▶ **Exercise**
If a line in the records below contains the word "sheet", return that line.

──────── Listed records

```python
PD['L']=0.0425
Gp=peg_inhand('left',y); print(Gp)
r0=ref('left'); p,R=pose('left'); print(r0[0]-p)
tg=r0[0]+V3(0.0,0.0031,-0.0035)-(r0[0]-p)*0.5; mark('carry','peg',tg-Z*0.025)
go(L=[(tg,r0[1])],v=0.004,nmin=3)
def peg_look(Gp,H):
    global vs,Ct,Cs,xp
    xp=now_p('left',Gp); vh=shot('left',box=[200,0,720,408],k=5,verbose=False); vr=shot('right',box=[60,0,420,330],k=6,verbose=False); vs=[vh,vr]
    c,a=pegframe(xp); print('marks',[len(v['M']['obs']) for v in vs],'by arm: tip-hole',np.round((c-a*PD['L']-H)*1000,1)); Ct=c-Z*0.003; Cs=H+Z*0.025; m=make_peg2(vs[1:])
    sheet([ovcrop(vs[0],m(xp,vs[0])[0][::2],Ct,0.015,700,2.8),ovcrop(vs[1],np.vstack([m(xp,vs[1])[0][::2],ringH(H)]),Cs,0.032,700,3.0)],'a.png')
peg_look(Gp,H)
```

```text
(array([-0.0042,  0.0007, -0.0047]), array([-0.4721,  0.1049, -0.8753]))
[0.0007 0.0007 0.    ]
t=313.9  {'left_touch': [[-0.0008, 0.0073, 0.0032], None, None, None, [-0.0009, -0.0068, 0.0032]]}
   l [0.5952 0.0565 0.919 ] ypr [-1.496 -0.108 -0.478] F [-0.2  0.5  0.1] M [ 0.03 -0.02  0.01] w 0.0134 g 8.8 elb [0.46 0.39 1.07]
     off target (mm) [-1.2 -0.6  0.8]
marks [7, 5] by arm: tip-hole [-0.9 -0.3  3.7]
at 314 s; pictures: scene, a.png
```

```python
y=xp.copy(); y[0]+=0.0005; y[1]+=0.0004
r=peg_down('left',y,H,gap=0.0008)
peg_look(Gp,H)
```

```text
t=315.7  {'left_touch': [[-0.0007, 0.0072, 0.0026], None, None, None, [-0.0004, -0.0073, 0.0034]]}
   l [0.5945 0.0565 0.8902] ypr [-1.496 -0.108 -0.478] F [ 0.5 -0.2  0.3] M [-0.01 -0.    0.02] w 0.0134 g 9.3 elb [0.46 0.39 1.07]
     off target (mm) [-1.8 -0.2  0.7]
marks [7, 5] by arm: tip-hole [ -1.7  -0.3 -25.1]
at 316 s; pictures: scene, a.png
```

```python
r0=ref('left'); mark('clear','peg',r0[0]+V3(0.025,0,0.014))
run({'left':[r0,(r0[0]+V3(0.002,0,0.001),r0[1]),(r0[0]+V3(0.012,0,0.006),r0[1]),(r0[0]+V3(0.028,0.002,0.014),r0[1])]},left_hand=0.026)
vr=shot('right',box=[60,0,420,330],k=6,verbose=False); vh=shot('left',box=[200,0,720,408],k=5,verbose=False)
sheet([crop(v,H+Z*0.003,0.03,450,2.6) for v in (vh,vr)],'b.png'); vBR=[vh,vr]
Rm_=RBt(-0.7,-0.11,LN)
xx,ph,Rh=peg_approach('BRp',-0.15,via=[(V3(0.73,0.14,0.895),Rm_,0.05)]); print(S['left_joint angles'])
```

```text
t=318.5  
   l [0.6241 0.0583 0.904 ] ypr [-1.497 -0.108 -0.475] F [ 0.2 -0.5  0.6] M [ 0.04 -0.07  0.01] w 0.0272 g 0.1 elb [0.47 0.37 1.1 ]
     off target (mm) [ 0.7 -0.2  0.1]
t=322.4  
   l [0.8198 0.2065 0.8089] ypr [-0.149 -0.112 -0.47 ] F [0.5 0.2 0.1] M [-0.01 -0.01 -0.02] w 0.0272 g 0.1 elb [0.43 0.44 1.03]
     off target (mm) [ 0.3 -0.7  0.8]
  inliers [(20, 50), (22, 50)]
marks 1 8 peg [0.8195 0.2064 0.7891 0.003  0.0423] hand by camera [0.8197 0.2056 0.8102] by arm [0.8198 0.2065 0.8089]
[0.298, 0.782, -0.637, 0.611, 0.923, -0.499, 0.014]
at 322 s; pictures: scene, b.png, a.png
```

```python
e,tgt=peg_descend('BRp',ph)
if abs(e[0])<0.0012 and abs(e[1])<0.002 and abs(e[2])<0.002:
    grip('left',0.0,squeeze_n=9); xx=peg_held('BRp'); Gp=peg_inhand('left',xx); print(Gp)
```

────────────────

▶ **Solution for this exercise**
    sheet([ovcrop(vs[0],m(xp,vs[0])[0][::2],Ct,0.015,700,2.8),ovcrop(vs[1],np.vstack([m(xp,vs[1])[0][::2],ringH(H)]),Cs,0.032,700,3.0)],'a.png')
sheet([crop(v,H+Z*0.003,0.03,450,2.6) for v in (vh,vr)],'b.png'); vBR=[vh,vr]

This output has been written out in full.